I want to store position coords (latitude, longitude) in a table in my MySQL DB querying a url in a way similar to this one: http://locationstore.com/postlocation.php?latitude=var1&longitude=var2 every ten seconds. PHP script works like a charm. Getting the coords in the device ain't no problem either. But making the request to the server is being a hard one. My code goes like this:
public class LocationHTTPSender extends Thread {
for (;;) {
try {
//fetch latest coordinates
coords = this.coords();
//reset url
this.url="http://locationstore.com/postlocation.php";
// create uri
uri = URI.create(this.url);
FireAndForgetDestination ffd = null;
ffd = (FireAndForgetDestination) DestinationFactory.getSenderDestination
("MyContext", uri);
if(ffd == null)
{
ffd = DestinationFactory.createFireAndForgetDestination
(new Context("MyContext"), uri);
}
ByteMessage myMsg = ffd.createByteMessage();
myMsg.setStringPayload("doesnt matter");
((HttpMessage) myMsg).setMethod(HttpMessage.POST);
((HttpMessage) myMsg).setQueryParam("latitude", coords[0]);
((HttpMessage) myMsg).setQueryParam("longitude", coords[1]);
((HttpMessage) myMsg).setQueryParam("user", "1");
int i = ffd.sendNoResponse(myMsg);
ffd.destroy();
System.out.println("Lets sleep for a while..");
Thread.sleep(10000);
System.out.println("woke up");
} catch (Exception e) {
// TODO Auto-generated catch block
System.out.println("Exception message: " + e.toString());
e.printStackTrace();
}
}
I haven't run this code to test it, but I would be suspicious of this call:
ffd.destroy();
According to the API docs:
Closes the destination. This method cancels all outstanding messages,
discards all responses to those messages (if any), suspends delivery
of all incoming messages, and blocks any future receipt of messages
for this Destination. This method also destroys any persistable
outbound and inbound queues. If Destination uses the Push API, this
method will unregister associated push subscriptions. This method
should be called only during the removal of an application.
So, if you're seeing the first request succeed (at least sometimes), and subsequent requests fail, I would try removing that call to destroy().

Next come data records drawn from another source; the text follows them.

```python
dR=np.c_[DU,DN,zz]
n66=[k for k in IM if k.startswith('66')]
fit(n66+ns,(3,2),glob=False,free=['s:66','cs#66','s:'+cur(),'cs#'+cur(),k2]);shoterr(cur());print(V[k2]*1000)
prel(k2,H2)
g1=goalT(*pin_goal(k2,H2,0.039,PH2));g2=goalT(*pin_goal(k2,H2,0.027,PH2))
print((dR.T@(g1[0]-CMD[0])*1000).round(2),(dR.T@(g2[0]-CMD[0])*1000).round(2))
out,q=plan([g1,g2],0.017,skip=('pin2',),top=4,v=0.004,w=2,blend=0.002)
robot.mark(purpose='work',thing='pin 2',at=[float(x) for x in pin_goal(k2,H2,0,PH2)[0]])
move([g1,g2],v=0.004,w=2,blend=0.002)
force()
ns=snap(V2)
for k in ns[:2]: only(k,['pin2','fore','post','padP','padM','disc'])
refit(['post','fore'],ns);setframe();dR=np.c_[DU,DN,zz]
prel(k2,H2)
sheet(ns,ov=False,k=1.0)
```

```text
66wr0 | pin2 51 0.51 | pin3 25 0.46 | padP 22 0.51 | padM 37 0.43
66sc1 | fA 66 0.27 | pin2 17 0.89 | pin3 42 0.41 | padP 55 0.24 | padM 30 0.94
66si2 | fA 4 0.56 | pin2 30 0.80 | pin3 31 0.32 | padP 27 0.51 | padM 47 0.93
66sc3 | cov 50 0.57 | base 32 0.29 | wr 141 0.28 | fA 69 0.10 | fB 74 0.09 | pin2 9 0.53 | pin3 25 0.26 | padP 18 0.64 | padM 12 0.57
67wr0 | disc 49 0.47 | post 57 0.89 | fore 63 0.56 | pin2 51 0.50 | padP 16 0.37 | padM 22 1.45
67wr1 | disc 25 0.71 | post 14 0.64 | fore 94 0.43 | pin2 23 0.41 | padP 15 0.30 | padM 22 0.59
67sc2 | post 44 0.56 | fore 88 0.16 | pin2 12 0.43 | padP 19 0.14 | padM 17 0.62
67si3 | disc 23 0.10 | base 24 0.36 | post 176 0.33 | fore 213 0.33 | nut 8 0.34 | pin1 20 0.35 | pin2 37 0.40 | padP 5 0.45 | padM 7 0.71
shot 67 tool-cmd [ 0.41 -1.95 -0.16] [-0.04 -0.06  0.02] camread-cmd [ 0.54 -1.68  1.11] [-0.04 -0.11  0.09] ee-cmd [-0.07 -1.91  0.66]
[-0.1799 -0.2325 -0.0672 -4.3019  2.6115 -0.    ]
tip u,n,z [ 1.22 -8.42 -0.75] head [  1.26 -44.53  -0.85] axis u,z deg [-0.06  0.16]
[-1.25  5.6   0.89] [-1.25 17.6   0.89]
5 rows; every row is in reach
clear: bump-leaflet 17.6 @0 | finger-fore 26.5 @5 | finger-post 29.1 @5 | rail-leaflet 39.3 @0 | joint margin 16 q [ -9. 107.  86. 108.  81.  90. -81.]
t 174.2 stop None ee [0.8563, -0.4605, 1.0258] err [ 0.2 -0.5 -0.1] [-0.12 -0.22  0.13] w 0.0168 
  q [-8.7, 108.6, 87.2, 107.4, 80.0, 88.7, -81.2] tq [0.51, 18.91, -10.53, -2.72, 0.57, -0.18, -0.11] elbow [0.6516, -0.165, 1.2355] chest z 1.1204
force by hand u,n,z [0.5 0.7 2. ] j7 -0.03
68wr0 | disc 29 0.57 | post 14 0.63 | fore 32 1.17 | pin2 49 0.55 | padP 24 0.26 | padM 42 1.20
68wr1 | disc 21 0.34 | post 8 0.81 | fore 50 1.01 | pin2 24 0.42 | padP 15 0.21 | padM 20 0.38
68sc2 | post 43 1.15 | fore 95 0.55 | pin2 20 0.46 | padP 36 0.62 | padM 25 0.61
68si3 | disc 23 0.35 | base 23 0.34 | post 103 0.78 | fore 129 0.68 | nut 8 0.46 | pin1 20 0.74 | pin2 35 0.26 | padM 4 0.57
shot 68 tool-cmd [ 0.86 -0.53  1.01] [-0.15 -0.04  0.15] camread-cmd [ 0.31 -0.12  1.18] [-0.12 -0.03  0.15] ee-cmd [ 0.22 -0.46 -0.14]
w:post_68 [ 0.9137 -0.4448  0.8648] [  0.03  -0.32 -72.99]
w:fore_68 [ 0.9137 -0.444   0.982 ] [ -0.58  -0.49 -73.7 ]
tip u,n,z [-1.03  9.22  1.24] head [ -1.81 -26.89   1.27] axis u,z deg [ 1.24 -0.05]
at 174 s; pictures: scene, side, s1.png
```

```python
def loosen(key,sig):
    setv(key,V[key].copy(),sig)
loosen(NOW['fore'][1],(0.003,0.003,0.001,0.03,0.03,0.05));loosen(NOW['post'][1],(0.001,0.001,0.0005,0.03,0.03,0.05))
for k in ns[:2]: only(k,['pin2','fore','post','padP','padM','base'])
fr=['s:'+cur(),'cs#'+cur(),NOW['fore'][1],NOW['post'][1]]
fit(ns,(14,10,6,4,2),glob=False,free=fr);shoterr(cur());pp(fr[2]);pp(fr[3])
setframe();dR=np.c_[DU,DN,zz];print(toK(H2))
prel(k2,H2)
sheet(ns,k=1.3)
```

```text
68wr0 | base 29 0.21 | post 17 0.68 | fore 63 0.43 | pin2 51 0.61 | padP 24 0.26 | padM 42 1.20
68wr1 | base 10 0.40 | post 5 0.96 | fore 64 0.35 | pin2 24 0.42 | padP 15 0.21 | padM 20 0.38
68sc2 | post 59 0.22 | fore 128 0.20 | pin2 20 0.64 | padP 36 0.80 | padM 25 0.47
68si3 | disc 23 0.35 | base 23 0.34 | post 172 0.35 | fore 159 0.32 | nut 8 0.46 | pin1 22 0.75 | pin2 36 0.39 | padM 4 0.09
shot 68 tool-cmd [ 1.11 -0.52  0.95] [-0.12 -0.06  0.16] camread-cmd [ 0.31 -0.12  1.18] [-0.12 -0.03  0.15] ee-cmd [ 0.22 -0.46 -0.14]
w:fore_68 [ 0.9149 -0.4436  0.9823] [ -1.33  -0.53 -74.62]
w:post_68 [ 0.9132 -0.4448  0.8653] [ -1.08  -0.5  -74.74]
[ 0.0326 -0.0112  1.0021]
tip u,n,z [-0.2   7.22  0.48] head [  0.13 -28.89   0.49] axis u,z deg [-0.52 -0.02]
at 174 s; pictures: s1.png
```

See the BlackBerry docs example for this here
Ok so I finally got it running cheerfully. The problem was with the transport selection; even though this example delivered WAP2 (among others) as an available transport in my device, running the network diagnostics tool showed only BIS as available. It also gave me the connection parameters that I needed to append at the end of the URL (;deviceside=false;ConnectionUID=GPMDSEU01;ConnectionType=mds-public). The code ended up like this:
for (;;) {
try {
coords.refreshCoordinates();
this.defaultUrl();
this.setUrl(stringFuncs.replaceAll(this.getUrl(), "%latitude%", coords.getLatitude() + ""));
this.setUrl(stringFuncs.replaceAll(this.getUrl(), "%longitude%", coords.getLongitude() + ""));
cd = cf.getConnection(this.getUrl());
if (cd != null) {
try {
HttpConnection hc = (HttpConnection)cd.getConnection();
final int i = hc.getResponseCode();
hc.close();
} catch (Exception e) {
}
}
//dormir
Thread.sleep(15000);
} catch (Exception e) {
} finally {
//cerrar conexiones
//poner objetos a null
}
Thanks for your help #Nate, it's been very much appreciated.